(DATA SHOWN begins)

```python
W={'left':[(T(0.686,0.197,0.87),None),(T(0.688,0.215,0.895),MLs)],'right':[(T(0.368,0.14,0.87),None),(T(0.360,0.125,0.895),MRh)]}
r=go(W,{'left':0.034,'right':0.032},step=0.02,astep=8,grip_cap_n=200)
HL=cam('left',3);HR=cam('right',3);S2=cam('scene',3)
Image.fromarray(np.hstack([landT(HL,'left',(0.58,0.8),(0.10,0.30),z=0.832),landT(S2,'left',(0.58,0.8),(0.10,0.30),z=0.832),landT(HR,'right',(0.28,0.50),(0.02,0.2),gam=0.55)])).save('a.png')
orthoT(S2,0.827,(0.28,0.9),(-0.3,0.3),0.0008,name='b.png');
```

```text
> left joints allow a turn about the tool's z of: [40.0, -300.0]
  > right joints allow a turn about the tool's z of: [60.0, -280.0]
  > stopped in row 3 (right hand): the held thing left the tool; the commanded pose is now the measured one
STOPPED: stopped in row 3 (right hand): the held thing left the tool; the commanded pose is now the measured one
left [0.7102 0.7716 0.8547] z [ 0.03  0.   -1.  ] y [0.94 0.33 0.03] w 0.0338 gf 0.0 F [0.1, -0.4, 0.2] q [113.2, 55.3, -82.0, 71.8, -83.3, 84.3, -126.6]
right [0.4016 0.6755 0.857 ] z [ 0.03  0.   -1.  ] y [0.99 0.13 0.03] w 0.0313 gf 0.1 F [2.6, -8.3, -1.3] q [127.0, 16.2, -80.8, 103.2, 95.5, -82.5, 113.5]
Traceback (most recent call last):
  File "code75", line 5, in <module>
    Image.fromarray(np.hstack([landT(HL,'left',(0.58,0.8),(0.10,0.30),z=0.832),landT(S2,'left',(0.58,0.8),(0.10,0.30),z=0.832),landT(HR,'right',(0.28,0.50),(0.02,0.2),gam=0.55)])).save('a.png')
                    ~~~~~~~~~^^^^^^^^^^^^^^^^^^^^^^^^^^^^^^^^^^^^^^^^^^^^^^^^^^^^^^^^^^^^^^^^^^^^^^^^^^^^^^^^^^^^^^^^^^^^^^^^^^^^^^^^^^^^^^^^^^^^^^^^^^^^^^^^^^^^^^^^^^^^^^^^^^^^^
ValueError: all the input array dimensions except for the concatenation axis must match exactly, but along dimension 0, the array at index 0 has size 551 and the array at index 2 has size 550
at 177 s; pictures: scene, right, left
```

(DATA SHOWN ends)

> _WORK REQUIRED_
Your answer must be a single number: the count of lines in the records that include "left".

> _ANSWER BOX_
10